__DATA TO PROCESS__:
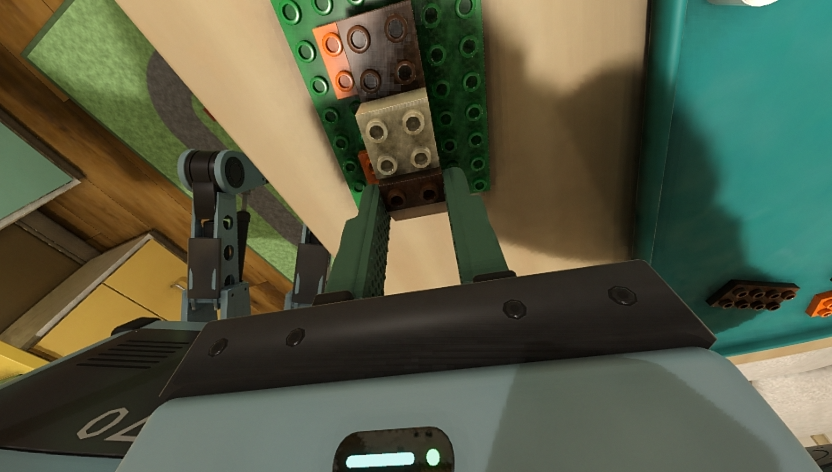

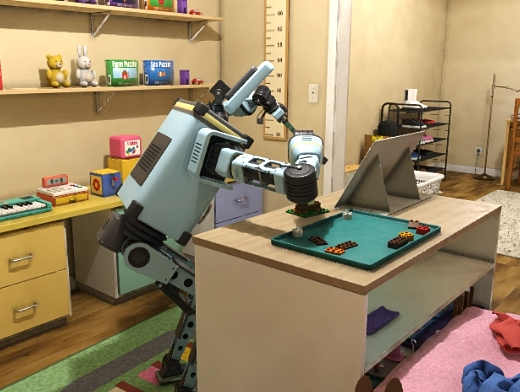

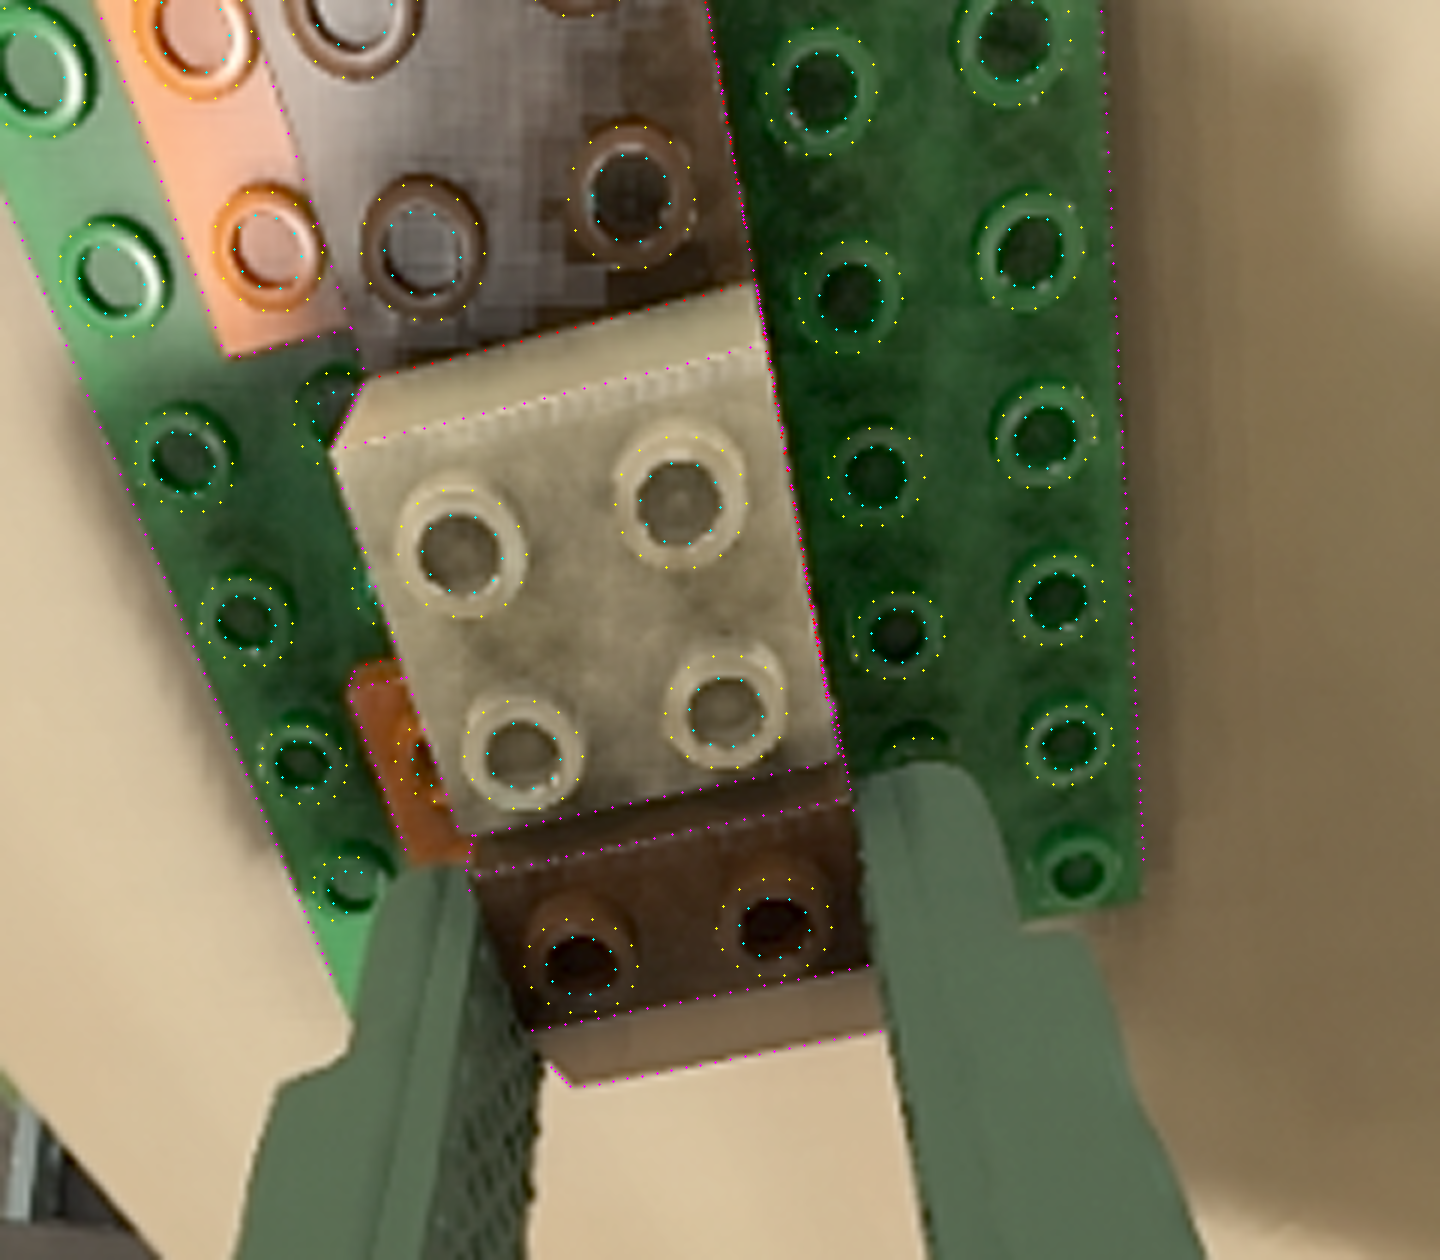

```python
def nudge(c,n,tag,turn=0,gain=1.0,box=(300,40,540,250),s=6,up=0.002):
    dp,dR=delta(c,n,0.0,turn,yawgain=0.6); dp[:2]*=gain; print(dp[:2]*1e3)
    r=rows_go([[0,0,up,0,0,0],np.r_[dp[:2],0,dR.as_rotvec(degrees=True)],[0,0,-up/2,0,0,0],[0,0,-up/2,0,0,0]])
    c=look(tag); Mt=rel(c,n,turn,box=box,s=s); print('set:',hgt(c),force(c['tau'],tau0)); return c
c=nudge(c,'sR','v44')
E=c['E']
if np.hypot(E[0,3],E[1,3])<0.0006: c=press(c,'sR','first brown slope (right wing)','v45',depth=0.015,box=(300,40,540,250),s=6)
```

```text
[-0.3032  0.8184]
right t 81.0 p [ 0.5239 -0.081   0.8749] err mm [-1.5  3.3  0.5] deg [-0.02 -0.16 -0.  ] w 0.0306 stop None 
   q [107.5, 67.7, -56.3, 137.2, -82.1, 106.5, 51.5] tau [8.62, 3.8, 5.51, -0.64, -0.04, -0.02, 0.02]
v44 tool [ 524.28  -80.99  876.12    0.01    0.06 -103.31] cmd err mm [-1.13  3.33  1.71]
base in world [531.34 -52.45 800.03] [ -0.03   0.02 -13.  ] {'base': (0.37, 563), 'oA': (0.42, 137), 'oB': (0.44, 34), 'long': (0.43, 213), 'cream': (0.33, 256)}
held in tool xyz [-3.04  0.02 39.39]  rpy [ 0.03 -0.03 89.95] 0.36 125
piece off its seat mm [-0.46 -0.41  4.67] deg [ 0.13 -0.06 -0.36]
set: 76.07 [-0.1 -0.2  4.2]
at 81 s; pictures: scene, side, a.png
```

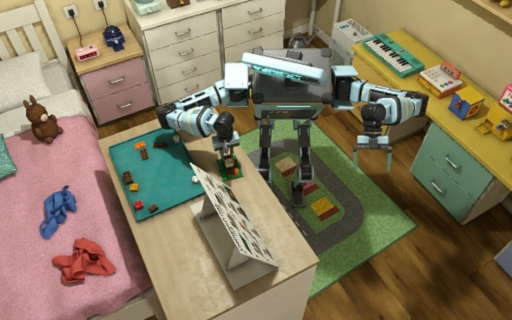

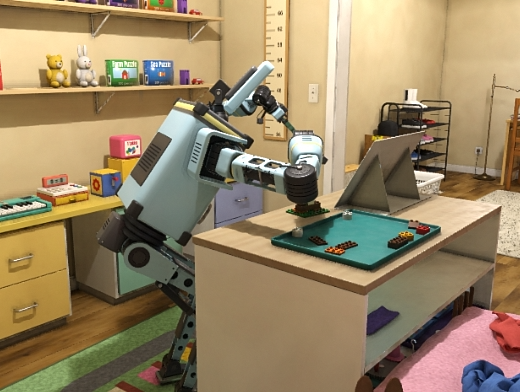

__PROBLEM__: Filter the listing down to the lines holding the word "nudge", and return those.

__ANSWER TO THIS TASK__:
def nudge(c,n,tag,turn=0,gain=1.0,box=(300,40,540,250),s=6,up=0.002):
c=nudge(c,'sR','v44')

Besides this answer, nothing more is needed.